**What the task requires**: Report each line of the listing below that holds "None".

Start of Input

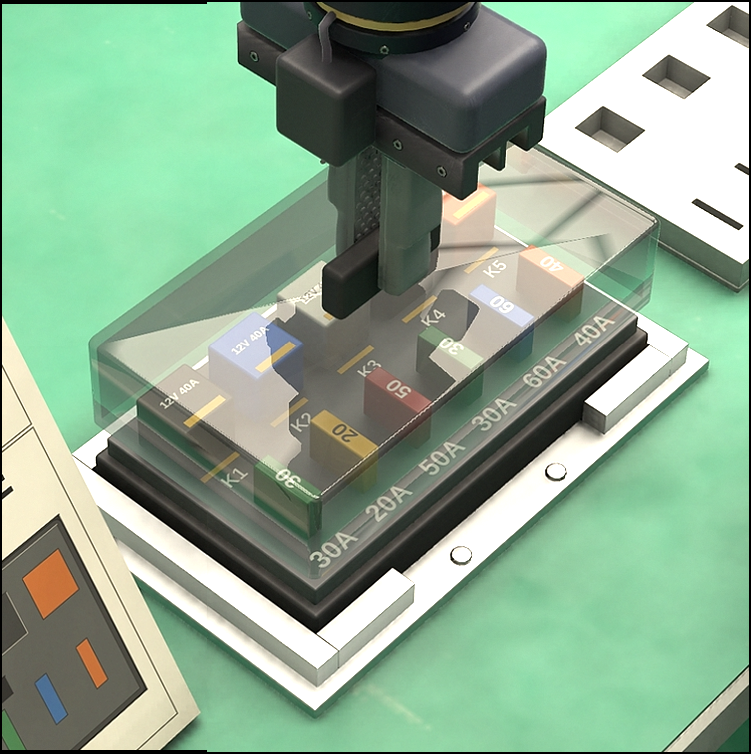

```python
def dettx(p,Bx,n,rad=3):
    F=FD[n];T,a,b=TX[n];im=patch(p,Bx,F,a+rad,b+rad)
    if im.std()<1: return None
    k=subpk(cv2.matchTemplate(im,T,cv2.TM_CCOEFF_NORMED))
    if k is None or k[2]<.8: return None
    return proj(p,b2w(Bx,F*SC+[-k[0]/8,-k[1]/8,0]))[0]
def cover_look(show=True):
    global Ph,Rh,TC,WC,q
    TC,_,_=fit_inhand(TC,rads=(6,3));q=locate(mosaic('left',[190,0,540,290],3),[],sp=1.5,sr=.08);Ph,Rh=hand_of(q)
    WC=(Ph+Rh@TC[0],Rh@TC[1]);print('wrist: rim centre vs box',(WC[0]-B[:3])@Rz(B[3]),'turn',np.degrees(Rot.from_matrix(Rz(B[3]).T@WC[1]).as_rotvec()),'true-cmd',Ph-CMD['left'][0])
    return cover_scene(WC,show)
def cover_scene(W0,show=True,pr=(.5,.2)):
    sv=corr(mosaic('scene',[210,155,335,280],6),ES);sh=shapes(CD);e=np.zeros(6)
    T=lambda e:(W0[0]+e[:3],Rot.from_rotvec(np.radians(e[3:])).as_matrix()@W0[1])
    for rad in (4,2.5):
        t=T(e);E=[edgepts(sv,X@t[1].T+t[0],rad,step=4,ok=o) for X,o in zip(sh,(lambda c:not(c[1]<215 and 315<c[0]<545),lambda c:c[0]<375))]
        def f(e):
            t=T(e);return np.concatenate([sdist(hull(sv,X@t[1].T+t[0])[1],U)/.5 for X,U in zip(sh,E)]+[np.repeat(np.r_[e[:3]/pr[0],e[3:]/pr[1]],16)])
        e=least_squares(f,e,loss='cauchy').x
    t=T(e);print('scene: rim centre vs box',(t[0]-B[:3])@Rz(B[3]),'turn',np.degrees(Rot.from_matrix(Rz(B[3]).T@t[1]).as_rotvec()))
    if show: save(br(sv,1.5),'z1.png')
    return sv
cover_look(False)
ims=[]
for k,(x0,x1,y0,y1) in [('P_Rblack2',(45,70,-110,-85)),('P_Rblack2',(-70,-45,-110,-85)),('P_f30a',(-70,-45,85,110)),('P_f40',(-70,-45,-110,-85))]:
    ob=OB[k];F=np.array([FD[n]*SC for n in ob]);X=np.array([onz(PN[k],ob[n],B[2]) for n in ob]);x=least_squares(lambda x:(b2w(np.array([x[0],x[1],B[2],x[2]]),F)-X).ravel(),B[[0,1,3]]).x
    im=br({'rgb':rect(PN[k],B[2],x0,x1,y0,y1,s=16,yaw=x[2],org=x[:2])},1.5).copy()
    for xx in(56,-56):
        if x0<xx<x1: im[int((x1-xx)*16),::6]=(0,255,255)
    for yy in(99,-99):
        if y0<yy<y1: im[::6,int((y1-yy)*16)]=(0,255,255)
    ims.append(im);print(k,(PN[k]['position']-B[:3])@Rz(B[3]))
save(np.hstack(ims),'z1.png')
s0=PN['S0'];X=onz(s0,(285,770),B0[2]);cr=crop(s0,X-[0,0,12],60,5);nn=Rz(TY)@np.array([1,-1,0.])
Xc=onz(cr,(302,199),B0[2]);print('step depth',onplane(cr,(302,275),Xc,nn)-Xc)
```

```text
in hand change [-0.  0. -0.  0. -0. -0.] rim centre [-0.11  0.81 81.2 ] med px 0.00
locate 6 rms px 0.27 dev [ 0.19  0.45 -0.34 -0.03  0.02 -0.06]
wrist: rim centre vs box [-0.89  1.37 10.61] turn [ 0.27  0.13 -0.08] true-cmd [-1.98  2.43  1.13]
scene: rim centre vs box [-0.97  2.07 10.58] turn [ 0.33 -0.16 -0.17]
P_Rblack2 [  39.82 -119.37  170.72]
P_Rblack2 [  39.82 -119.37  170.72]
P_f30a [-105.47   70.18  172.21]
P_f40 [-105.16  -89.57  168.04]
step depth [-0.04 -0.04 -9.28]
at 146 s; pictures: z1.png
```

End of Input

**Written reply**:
    if im.std()<1: return None
    if k is None or k[2]<.8: return None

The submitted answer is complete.